La lame noire donnait l'impression qu'il avait tendu ses oreilles pour écouter la conversation qui s'établissait entre Ika et l'homme au couvre-chef bien étrange.Mais il était très concentré sur cet objet que détenait Tyria fermement comme un bâton de marche.Le marchemonde expliqua à la redresseuse de torts la raison de sa présence et celle du rhinocéros bipède gris mais ce qu'il voulait surtout maintenant c'était sortir d'ici.L'orc n'était pas dupe car son instinct ne le trompait jamais surtout il se manifestait pour de réel danger .Cependant l'humain sortit un mot comme s'il était agacé de la situation.

La réaction de la perceptrice d'impôts à cette situation fut donner un ordre aux hommes de pointer les lances dans la direction de la créature grise.Mais le protecteur de la grotte avait valdinguer la lignes de pics comme un château de cartes et il s'était positionner juste devant son employeur du moment.L'orc sentit la menace du danger qui grandissait en lui, car il avait avancé à cause de l'ordre donné par Ika.Il eut un petit remaniement des positions des troupes qui lui permit de libérer un petit passage.
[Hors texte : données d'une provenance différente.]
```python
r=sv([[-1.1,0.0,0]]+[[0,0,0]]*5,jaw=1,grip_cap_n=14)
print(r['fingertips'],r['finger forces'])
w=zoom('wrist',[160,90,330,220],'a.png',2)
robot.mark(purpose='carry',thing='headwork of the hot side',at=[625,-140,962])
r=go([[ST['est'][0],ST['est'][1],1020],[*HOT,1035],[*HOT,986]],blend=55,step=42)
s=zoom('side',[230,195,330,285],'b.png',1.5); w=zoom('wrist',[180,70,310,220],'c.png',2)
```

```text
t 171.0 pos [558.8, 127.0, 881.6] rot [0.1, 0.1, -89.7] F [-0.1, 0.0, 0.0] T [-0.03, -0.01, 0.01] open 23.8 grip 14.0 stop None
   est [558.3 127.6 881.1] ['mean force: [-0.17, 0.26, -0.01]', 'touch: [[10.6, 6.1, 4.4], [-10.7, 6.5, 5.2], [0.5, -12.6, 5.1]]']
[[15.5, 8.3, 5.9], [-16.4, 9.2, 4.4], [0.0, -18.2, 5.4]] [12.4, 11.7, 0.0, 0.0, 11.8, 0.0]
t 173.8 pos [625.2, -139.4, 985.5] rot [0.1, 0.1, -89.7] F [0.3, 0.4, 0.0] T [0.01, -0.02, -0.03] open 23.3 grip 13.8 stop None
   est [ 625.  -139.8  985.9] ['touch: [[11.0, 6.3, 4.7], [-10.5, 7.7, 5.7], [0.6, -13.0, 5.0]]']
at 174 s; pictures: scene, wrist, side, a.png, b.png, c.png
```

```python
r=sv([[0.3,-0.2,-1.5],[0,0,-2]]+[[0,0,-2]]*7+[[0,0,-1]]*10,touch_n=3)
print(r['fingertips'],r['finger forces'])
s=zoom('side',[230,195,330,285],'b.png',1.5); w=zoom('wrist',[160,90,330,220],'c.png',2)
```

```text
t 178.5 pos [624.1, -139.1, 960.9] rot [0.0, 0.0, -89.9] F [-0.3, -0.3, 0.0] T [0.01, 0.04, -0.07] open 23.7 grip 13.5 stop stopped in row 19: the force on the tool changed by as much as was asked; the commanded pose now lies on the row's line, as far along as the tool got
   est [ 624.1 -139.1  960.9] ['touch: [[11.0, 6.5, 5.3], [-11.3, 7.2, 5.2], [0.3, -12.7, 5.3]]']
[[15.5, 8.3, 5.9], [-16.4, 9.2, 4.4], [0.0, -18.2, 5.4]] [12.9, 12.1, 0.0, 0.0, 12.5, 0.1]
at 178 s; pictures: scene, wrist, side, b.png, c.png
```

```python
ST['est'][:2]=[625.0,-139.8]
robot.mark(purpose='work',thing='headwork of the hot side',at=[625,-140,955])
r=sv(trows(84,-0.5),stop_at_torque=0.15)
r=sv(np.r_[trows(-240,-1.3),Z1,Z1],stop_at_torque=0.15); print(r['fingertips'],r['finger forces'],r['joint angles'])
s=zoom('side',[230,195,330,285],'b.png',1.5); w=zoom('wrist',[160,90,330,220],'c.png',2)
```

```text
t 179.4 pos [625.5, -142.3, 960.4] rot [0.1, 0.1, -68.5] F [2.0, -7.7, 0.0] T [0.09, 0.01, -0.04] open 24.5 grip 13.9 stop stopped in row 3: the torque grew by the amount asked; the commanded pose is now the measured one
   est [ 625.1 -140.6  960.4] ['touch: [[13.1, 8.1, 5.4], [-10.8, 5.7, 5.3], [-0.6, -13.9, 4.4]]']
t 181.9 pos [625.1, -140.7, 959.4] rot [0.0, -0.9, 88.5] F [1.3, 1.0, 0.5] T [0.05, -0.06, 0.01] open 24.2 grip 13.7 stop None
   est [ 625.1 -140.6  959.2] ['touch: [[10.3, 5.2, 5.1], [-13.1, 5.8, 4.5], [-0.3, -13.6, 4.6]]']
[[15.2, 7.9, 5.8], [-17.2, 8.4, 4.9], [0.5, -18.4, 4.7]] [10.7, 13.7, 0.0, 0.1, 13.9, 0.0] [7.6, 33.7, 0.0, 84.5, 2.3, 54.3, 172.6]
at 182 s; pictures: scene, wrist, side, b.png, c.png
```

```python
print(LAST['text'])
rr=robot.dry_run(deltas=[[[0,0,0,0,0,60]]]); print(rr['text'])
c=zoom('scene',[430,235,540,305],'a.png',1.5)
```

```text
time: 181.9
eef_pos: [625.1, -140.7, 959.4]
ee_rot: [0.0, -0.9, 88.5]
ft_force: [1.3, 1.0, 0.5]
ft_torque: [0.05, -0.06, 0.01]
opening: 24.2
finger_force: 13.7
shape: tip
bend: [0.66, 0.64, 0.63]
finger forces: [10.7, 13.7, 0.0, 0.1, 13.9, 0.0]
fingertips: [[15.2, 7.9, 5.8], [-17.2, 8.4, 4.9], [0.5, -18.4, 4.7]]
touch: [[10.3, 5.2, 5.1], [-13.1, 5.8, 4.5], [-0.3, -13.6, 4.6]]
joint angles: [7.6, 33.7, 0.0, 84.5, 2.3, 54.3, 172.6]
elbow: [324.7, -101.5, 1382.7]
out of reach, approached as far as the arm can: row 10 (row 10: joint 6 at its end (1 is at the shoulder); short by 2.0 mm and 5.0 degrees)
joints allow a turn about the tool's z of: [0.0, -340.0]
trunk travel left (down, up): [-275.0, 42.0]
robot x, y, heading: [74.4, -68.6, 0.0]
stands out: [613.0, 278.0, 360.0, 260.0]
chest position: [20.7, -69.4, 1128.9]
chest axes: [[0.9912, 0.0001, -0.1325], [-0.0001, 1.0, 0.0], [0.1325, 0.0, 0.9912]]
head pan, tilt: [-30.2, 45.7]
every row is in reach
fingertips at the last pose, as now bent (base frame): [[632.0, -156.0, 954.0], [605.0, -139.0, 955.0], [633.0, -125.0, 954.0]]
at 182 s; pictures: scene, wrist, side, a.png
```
L'orc était maintenant en juste derrière la première de soldats, il faisait toujours tournoyer le fléau de son épée fouet.A cette distance , son autre main prit par derrière sa cornemuse par réflexe et il se mit à souffler dedans.Mais il boucha les deux premiers trous, l'instrument sortit un son qui était uniquement perceptible par Gigantus .Le son lancé n'était pas anodin il eut comme conséquence donner un effet dans le cerveau sur le protecteur de l'homme au chapeau.Les membres du rhinocéros ne répondaient plus, sur le moment, il se trouva figé.La cape blanche savait que cet effet était temporaire, il attendait de voir ce que réservait ce bâton et il agirait en conséquence.